Cristiano Scazzola

Personal information
- Full name: Cristiano Scazzola
- Date of birth: 20 July 1971 (age 53)
- Place of birth: Loano, Italy
- Position(s): Midfielder

Team information
- Current team: Monterosi (head coach)

Senior career*
- Years: Team / Apps / (Gls)
- 1989–1991: Genoa / 0 / (0)
- 1991–1993: Massese / 27 / (1)
- 1993–1994: Spezia / 30 / (6)
- 1994–1996: Fiorenzuola / 59 / (4)
- 1996–1997: Genoa / 10 / (0)
- 1997–1998: Modena / 39 / (3)
- 1998–1999: Lecco / 24 / (5)
- 1999–2001: Alessandria / 55 / (15)
- 2001–2002: Monza / 30 / (4)
- 2002–2003: Lumezzane / 14 / (0)
- 2003: Paternò / 11 / (2)
- 2003–2004: Ivrea / 28 / (2)
- 2004–2006: Monza / 40 / (4)
- 2006: Pisa / 6 / (1)
- 2006–2010: Pro Belvedere Vercelli / 100 / (16)

Managerial career
- 2013–2015: Pro Vercelli
- 2016–2017: Robur Siena
- 2017: Casertana
- 2018–2019: Cuneo
- 2019–2020: Alessandria
- 2021–2022: Piacenza
- 2022–2023: Piacenza
- 2024–: Monterosi

= Cristiano Scazzola =

Italian footballer and coach (born 1971)

Cristiano Scazzola (born 20 July 1971) is an Italian football coach and former player, currently in charge of club Monterosi.

==Playing career==
A Genoa youth product, Scazzola made his professional debut in a 1990–91 Coppa Italia game against Roma.

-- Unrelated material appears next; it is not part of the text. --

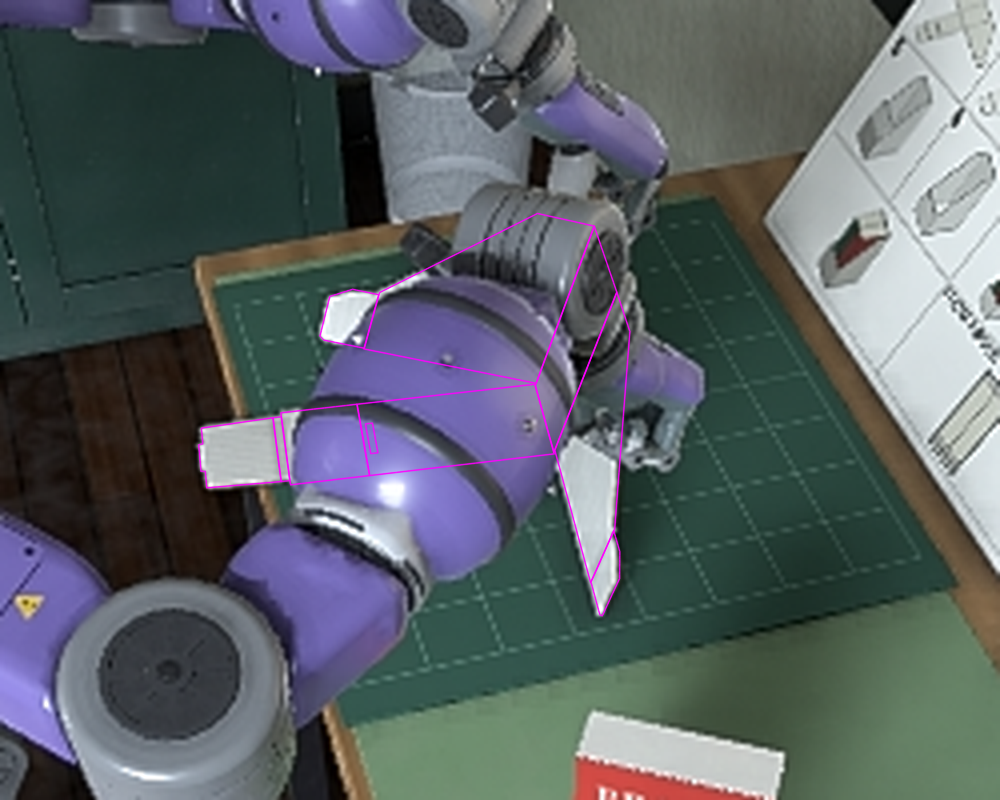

He successively left Genoa to pursue a long career in the lower divisions, starting with Massese (Serie C1) in 1991. He made his Serie B debut in 1996, in what was a short comeback of his at Genoa. He left professional football in 2006 after a short stint with Pisa to join Vercelli-based amateurs Pro Belvedere, with whom he served as a captain in the club's historical Serie D promotion in 2009. He retired in 2010, aged 39, after a Serie C2 season in which he served contemporaneously as both player and assistant head coach.

==Coaching career==
After retirement, Scazzola accepted a youth coach position at the club after it merged with and changed denomination to Pro Vercelli. In 2012, he took charge of the Primavera under-19 club at the club, and in 2013 he was named new head coach for the club's 2013–14 Lega Pro Prima Divisione campaign.

In his first season as a head coach, Scazzola succeeded in guiding Pro Vercelli to second place in the league, behind champions Virtus Entella, and then won the promotion playoffs to bring his club swiftly back to Serie B. He was successively confirmed as head coach of Pro Vercelli for the 2014–15 Serie B season.

As head coach of a newly promoted Serie B club, Scazzola was also successfully admitted to the yearly UEFA Pro Licence course to be held in Coverciano.

On 19 January 2020, he was dismissed by Serie C club Alessandria.

On 26 January 2021, he was hired by Serie C club Piacenza. He parted ways with Piacenza on 20 May 2022, after guiding the club to escape relegation by the end of the 2020–21 season and a mid-table placement in the following one. On 3 October 2022, he was re-hired as Piacenza manager. He was sacked on 18 February 2023 after failing to lead Piacenza out of the direct relegation zone.

On 5 February 2024, Scazzola took over at relegation-battling Serie C club Monterosi until the end of the season.